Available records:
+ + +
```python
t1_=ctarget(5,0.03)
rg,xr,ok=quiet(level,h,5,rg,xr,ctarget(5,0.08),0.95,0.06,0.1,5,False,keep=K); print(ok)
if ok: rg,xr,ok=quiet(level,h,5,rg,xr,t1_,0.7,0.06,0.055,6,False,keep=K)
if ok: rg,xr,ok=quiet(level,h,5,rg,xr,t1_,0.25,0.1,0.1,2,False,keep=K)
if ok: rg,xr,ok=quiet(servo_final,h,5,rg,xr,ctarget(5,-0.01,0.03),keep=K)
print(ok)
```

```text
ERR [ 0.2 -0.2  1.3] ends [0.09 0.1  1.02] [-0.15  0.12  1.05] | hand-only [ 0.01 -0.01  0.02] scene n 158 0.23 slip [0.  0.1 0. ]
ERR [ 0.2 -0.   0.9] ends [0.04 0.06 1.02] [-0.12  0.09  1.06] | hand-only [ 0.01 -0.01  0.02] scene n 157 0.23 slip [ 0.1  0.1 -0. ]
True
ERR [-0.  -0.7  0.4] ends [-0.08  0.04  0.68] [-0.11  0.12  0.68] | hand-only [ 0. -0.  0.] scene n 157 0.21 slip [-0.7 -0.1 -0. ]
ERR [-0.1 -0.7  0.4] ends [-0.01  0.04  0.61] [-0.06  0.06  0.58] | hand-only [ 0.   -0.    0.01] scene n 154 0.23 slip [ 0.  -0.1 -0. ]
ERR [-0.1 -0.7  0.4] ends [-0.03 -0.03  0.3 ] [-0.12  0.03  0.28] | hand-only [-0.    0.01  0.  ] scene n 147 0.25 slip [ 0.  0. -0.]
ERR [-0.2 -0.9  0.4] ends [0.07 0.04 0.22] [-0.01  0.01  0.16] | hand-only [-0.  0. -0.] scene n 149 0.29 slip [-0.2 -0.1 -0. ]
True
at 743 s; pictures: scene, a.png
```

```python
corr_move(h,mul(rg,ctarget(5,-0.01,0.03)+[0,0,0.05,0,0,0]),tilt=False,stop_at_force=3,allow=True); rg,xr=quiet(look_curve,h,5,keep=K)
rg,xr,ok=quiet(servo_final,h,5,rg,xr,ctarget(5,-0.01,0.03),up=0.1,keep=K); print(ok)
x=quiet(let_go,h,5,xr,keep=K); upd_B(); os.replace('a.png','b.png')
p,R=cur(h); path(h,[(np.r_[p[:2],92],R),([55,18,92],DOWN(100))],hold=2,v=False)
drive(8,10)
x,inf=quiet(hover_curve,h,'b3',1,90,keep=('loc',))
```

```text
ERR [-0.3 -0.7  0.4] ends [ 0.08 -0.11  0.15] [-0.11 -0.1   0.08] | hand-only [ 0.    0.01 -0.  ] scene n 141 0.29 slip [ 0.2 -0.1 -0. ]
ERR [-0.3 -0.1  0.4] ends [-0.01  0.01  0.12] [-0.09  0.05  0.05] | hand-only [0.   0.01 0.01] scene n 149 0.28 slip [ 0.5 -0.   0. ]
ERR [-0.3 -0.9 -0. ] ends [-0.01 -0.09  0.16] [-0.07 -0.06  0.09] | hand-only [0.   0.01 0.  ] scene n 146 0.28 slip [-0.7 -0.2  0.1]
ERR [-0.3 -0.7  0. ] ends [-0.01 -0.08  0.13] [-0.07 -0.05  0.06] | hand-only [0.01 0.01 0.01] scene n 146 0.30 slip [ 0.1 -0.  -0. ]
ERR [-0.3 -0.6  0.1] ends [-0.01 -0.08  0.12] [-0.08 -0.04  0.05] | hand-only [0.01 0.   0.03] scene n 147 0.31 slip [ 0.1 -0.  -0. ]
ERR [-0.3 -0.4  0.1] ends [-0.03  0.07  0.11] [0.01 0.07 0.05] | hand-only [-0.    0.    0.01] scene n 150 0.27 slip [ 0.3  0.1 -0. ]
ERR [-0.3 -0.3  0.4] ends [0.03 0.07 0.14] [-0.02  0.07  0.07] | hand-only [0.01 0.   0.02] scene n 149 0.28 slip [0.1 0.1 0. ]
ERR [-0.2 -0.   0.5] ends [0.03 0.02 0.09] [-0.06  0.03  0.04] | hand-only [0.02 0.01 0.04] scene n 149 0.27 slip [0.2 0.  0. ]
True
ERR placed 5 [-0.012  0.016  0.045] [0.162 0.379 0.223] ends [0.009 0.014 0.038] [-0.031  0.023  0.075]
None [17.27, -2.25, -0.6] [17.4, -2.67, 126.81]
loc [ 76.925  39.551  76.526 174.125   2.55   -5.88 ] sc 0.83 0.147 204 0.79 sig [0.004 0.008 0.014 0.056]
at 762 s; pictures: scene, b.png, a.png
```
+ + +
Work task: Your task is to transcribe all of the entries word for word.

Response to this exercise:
```python
t1_=ctarget(5,0.03)
rg,xr,ok=quiet(level,h,5,rg,xr,ctarget(5,0.08),0.95,0.06,0.1,5,False,keep=K); print(ok)
if ok: rg,xr,ok=quiet(level,h,5,rg,xr,t1_,0.7,0.06,0.055,6,False,keep=K)
if ok: rg,xr,ok=quiet(level,h,5,rg,xr,t1_,0.25,0.1,0.1,2,False,keep=K)
if ok: rg,xr,ok=quiet(servo_final,h,5,rg,xr,ctarget(5,-0.01,0.03),keep=K)
print(ok)
```

```text
ERR [ 0.2 -0.2  1.3] ends [0.09 0.1  1.02] [-0.15  0.12  1.05] | hand-only [ 0.01 -0.01  0.02] scene n 158 0.23 slip [0.  0.1 0. ]
ERR [ 0.2 -0.   0.9] ends [0.04 0.06 1.02] [-0.12  0.09  1.06] | hand-only [ 0.01 -0.01  0.02] scene n 157 0.23 slip [ 0.1  0.1 -0. ]
True
ERR [-0.  -0.7  0.4] ends [-0.08  0.04  0.68] [-0.11  0.12  0.68] | hand-only [ 0. -0.  0.] scene n 157 0.21 slip [-0.7 -0.1 -0. ]
ERR [-0.1 -0.7  0.4] ends [-0.01  0.04  0.61] [-0.06  0.06  0.58] | hand-only [ 0.   -0.    0.01] scene n 154 0.23 slip [ 0.  -0.1 -0. ]
ERR [-0.1 -0.7  0.4] ends [-0.03 -0.03  0.3 ] [-0.12  0.03  0.28] | hand-only [-0.    0.01  0.  ] scene n 147 0.25 slip [ 0.  0. -0.]
ERR [-0.2 -0.9  0.4] ends [0.07 0.04 0.22] [-0.01  0.01  0.16] | hand-only [-0.  0. -0.] scene n 149 0.29 slip [-0.2 -0.1 -0. ]
True
at 743 s; pictures: scene, a.png
```

```python
corr_move(h,mul(rg,ctarget(5,-0.01,0.03)+[0,0,0.05,0,0,0]),tilt=False,stop_at_force=3,allow=True); rg,xr=quiet(look_curve,h,5,keep=K)
rg,xr,ok=quiet(servo_final,h,5,rg,xr,ctarget(5,-0.01,0.03),up=0.1,keep=K); print(ok)
x=quiet(let_go,h,5,xr,keep=K); upd_B(); os.replace('a.png','b.png')
p,R=cur(h); path(h,[(np.r_[p[:2],92],R),([55,18,92],DOWN(100))],hold=2,v=False)
drive(8,10)
x,inf=quiet(hover_curve,h,'b3',1,90,keep=('loc',))
```

```text
ERR [-0.3 -0.7  0.4] ends [ 0.08 -0.11  0.15] [-0.11 -0.1   0.08] | hand-only [ 0.    0.01 -0.  ] scene n 141 0.29 slip [ 0.2 -0.1 -0. ]
ERR [-0.3 -0.1  0.4] ends [-0.01  0.01  0.12] [-0.09  0.05  0.05] | hand-only [0.   0.01 0.01] scene n 149 0.28 slip [ 0.5 -0.   0. ]
ERR [-0.3 -0.9 -0. ] ends [-0.01 -0.09  0.16] [-0.07 -0.06  0.09] | hand-only [0.   0.01 0.  ] scene n 146 0.28 slip [-0.7 -0.2  0.1]
ERR [-0.3 -0.7  0. ] ends [-0.01 -0.08  0.13] [-0.07 -0.05  0.06] | hand-only [0.01 0.01 0.01] scene n 146 0.30 slip [ 0.1 -0.  -0. ]
ERR [-0.3 -0.6  0.1] ends [-0.01 -0.08  0.12] [-0.08 -0.04  0.05] | hand-only [0.01 0.   0.03] scene n 147 0.31 slip [ 0.1 -0.  -0. ]
ERR [-0.3 -0.4  0.1] ends [-0.03  0.07  0.11] [0.01 0.07 0.05] | hand-only [-0.    0.    0.01] scene n 150 0.27 slip [ 0.3  0.1 -0. ]
ERR [-0.3 -0.3  0.4] ends [0.03 0.07 0.14] [-0.02  0.07  0.07] | hand-only [0.01 0.   0.02] scene n 149 0.28 slip [0.1 0.1 0. ]
ERR [-0.2 -0.   0.5] ends [0.03 0.02 0.09] [-0.06  0.03  0.04] | hand-only [0.02 0.01 0.04] scene n 149 0.27 slip [0.2 0.  0. ]
True
ERR placed 5 [-0.012  0.016  0.045] [0.162 0.379 0.223] ends [0.009 0.014 0.038] [-0.031  0.023  0.075]
None [17.27, -2.25, -0.6] [17.4, -2.67, 126.81]
loc [ 76.925  39.551  76.526 174.125   2.55   -5.88 ] sc 0.83 0.147 204 0.79 sig [0.004 0.008 0.014 0.056]
at 762 s; pictures: scene, b.png, a.png
```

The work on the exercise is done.